INVESTIGATING INFINITE GEOMETRIC SERIES RESOURCES: CALCULATOR, A4 PAPER. WHAT IS THE SUM OF AN INFINITE GEOMETRIC SERIES? QUESTION 1 \begin{tabular}{lll|}1.1 & Given: \( S_{n}=\frac{a\left(r^{n}-1\right)}{r-1} \) \\ 1.1 .1 & Write \( S_{n} \) in expanded form \\ 1.1.2 Which term in 1.1.1 is affected by the number of terms in the series? \\ Consider \( r^{n} \) (write answer in scientific notation form where necessary) \end{tabular}

To solve the problem regarding the infinite geometric series, let's break it down step by step. ### Step 1: Understanding the Formula The formula given is: \[ S_{n} = \frac{a(r^{n} - 1)}{r - 1} \] where: - \( S_{n} \) is the sum of the first \( n \) terms of a geometric series, - \( a \) is the first term, - \( r \) is the common ratio, - \( n \) is the number of terms. ### Step 1.1: Write \( S_{n} \) in Expanded Form To expand \( S_{n} \), we can distribute the numerator: \[ S_{n} = \frac{a(r^{n} - 1)}{r - 1} = \frac{ar^{n} - a}{r - 1} \] This can be interpreted as: \[ S_{n} = \frac{ar^{n}}{r - 1} - \frac{a}{r - 1} \] ### Step 1.2: Identify the Term Affected by the Number of Terms In the expanded form \( S_{n} = \frac{ar^{n}}{r - 1} - \frac{a}{r - 1} \), the term that is affected by the number of terms \( n \) is \( ar^{n} \).
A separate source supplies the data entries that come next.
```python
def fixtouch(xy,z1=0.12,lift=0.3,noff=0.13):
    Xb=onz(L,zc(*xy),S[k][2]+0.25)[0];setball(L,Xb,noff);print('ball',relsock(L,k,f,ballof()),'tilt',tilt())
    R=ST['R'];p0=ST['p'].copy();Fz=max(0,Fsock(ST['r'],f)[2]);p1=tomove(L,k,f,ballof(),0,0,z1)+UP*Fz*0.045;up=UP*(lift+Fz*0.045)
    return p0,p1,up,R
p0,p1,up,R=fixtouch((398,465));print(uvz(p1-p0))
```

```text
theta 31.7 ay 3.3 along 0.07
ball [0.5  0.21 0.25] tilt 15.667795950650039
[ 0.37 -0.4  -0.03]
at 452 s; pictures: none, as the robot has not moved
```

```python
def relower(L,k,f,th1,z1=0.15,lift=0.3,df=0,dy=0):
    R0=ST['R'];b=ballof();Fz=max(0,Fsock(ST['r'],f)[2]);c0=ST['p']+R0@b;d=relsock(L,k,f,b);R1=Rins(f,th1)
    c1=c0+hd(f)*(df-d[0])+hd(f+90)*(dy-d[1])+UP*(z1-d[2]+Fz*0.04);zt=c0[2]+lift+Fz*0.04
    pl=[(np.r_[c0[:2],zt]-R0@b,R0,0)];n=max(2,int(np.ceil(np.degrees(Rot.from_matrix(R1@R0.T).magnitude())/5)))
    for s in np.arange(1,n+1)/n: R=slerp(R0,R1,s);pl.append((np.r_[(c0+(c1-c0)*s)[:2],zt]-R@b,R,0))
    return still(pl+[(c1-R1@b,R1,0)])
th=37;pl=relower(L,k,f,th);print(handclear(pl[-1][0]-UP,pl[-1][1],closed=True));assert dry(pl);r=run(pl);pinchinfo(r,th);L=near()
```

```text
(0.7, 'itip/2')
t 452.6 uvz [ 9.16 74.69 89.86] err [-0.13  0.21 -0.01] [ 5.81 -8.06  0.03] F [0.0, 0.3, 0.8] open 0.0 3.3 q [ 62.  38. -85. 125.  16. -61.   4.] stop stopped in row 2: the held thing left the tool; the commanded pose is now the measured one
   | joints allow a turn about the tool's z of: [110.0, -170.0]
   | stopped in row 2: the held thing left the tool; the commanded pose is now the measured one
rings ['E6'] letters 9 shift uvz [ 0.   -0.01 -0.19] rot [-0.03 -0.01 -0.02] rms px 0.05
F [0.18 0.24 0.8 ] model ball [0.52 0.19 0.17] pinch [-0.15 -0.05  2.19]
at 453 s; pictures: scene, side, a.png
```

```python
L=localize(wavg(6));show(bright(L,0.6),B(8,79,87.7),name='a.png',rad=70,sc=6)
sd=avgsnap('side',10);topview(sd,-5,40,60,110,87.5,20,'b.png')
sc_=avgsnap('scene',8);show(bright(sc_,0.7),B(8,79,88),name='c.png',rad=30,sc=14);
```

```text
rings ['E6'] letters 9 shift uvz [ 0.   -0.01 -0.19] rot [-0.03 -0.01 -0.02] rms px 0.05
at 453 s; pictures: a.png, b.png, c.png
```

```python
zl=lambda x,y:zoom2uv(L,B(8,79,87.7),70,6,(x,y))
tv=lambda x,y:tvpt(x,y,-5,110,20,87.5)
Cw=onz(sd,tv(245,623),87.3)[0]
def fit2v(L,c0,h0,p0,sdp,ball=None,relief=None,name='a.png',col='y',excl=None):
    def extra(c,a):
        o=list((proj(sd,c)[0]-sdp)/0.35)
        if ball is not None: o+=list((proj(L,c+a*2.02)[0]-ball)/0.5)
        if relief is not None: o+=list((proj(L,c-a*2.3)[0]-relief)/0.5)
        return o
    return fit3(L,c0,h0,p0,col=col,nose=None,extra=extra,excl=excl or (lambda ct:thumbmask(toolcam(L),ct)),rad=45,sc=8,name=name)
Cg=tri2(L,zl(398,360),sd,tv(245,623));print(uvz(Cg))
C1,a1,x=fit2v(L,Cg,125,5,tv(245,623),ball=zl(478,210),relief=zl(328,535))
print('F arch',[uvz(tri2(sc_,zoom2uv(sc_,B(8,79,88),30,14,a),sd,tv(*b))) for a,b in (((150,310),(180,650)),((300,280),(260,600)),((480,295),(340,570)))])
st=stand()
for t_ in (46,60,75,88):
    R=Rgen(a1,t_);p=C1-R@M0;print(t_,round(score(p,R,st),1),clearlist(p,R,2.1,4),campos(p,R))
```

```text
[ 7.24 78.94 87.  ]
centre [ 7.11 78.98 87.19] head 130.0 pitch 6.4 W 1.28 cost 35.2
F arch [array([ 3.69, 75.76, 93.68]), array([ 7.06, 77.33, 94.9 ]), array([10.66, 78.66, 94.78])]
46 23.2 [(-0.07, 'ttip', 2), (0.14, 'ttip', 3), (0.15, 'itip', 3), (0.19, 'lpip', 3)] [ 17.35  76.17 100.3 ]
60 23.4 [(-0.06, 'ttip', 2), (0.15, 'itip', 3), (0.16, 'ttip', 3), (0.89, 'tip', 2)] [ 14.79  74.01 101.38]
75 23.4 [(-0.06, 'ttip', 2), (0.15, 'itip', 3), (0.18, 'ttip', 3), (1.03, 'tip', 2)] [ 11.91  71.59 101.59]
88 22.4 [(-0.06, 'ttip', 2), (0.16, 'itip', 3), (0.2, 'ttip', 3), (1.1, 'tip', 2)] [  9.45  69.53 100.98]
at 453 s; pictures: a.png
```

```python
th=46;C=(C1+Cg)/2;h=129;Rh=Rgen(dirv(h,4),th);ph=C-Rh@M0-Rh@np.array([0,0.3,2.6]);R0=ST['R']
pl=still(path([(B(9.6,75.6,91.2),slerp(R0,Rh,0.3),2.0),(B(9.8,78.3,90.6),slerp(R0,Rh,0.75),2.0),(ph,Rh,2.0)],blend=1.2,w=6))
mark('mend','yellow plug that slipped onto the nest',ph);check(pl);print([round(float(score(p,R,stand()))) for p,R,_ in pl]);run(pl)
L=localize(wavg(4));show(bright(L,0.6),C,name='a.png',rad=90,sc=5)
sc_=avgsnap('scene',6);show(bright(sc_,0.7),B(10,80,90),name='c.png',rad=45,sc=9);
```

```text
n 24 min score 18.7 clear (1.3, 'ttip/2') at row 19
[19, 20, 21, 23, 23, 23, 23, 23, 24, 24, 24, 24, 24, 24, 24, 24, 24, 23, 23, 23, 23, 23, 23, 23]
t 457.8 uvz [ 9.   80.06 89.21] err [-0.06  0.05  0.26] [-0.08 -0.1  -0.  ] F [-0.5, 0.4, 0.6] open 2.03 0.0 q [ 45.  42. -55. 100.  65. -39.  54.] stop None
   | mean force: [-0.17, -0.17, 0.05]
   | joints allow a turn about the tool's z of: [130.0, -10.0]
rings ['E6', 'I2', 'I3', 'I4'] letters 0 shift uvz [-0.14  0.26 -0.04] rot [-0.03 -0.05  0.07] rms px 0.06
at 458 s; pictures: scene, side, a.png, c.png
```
This term changes as \( n \) changes, since it directly depends on the exponent \( n \). ### Step 1.3: Consider \( r^{n} \) in Scientific Notation The term \( r^{n} \) can be expressed in scientific notation if \( r \) is a decimal (between 0 and 1) or a large number. If \( r < 1 \), as \( n \) approaches infinity, \( r^{n} \) approaches 0. Thus, in the context of an infinite geometric series, the sum converges to: \[ S = \frac{a}{1 - r} \quad \text{(for } |r| < 1\text{)} \] If \( r > 1 \), \( r^{n} \) grows without bound as \( n \) increases, leading to divergence. ### Summary of Answers 1.1.1: The expanded form of \( S_{n} \) is: \[ S_{n} = \frac{ar^{n}}{r - 1} - \frac{a}{r - 1} \] 1.1.2: The term affected by the number of terms in the series is \( ar^{n} \). 1.1.3: If \( r < 1 \), \( r^{n} \) approaches 0 as \( n \) increases, and can be expressed in scientific notation as \( r^{n} \approx 0 \) for large \( n \). If \( r > 1 \), \( r^{n} \) grows large, and can be expressed in scientific notation as \( r^{n} \) (e.g., \( 1.0 \times r^{n} \)).